Criticising Vogue Arabia cover or New Zealanders donning hijabs reveal our liberal hypocrisy
Opinion

Criticising Vogue Arabia cover or New Zealanders donning hijabs reveal our liberal hypocrisy

Everyone loves a young (hijabi) woman who can be rescued, everyone loves a project. 


The Vogue Arabia April cover | Vogue Arabia/Instagram

The Vogue Arabia April cover | Vogue Arabia/Instagram

Vogue Arabia decided to make history this month by featuring three Black hijabis on their cover. What does it mean to see people who look like you on TV, on social media, on magazine covers? What would it feel like to see them accepted, normalised, celebrated even; not demonised — for once? For a lot of Muslims, this isn’t even a remotely familiar experience. One can only imagine how much worse it is for those who have grown up Black and hijabi.

The April issue of the Vogue magazine features models Halima Aden, Ikram Abdi Omar, and Amina Adan and focusses on “shattering stereotypes”. While this isn’t the first time a model donning a hijab has been featured on the cover of the magazine, this particular cover is being applauded for acing the messaging as well as for having a group of women on its cover. “To think that just three years ago there was not a single Hijabi model and now fast-forward to the first Vogue Hijabi group cover,” wrote Halima Aden who has graced the magazine’s cover for the second time.

Two years ago, American supermodel Gigi Hadid faced tremendous backlash for wearing a hijab in her photoshoot featuring on the cover of Vogue Arabia. Hadid extolled her “half-Palestinian” roots while promoting that cover, but readers didn’t buy it. Appropriating an attire that often not only invites violent Islamophobia, but is also deemed ‘oppressive’ when worn by practicing Muslims — and then celebrated as ‘art’ when used as a costume — is extremely hypocritical and hollow.
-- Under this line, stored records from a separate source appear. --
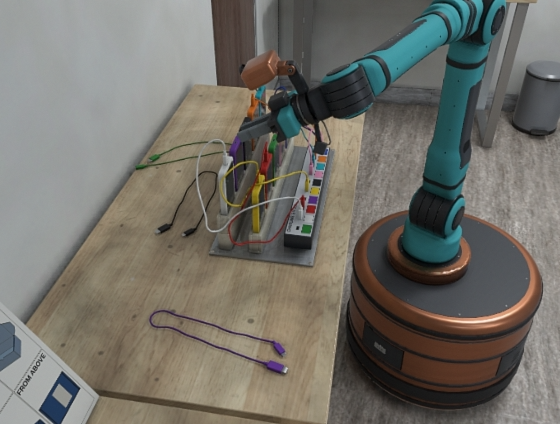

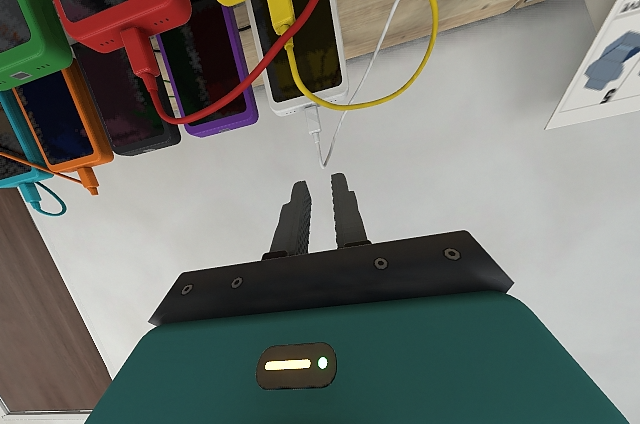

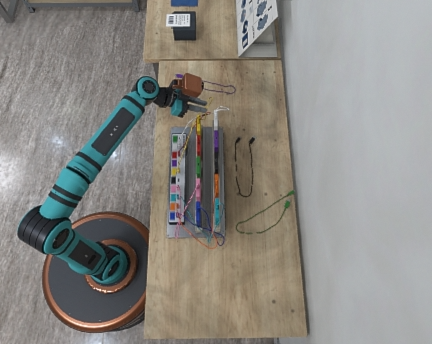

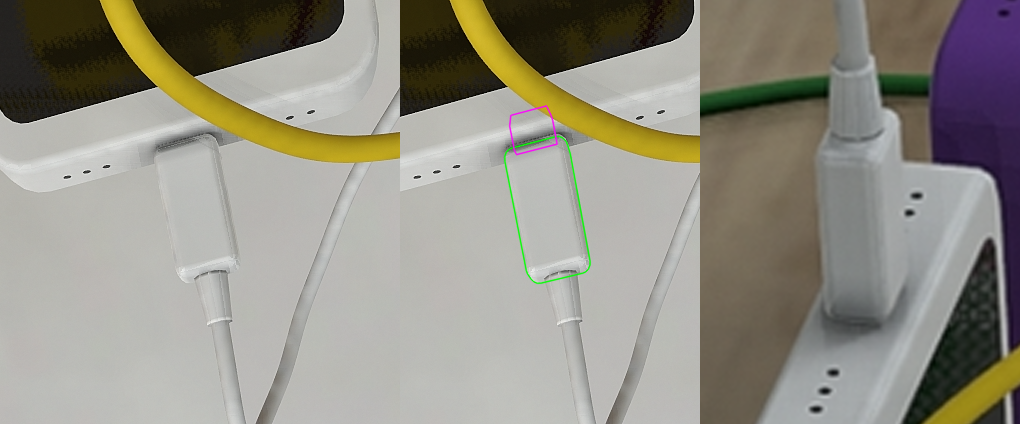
Also read: My dress trolled because I’m a woman, says Shehla Rashid after Twitter slams hijab look


It is symptomatic of the mentality that refuses to see hijabi Muslims as anything but that. So, it doesn’t matter if you are elected to the US Congress, it doesn’t matter if you become a bronze-winning Olympic fencer, and it most definitely doesn’t matter if you get killed for your identity. The problem will still be you: your clothing, your lack of agency, your conditioning. The manner in which the hijab and hijabis are often made into spectacles makes one thing abundantly clear — everyone loves a young (hijabi) woman who can be rescued, everyone loves a project.
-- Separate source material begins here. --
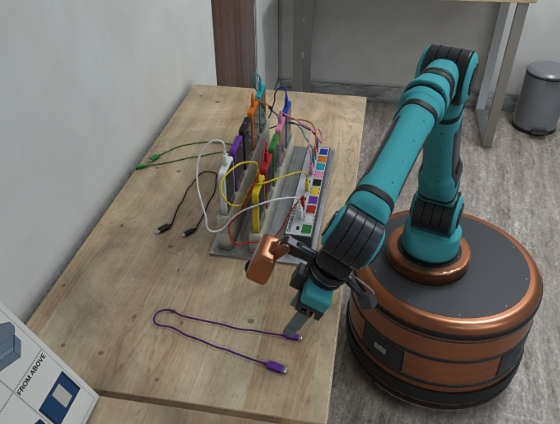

Interestingly, social media deep dives into a collective discussion on hijab almost once every month, because what better intellectual stimulant than analysing clothing you don’t know anything about, instead of the ones you wear everyday that will somehow never be a result of ‘conditioning’, always choice.

Something tells me it’s that time of the month again.

Choice and the lack thereof

Less than half a month ago, New Zealand witnessed deadly terrorist attacks on a mosque in Christchurch during the Friday prayers, killing at least 50. In what was a remarkable act of courage, solidarity and most importantly, leadership– the country’s Prime Minister Jacinda Ardern decided to don a hijab and say, “We are one. They are us.”

This was followed by many in New Zealand, including TV anchors donning the hijab to make a point. A point that many seemed to have missed. 

“How could she do this when women in Iran and Saudi Arabia are forced to cover up?” some wondered in angst. Precisely because the values that New Zealand stands for would not allow for women to be singled out either for wearing something or for not wearing something. 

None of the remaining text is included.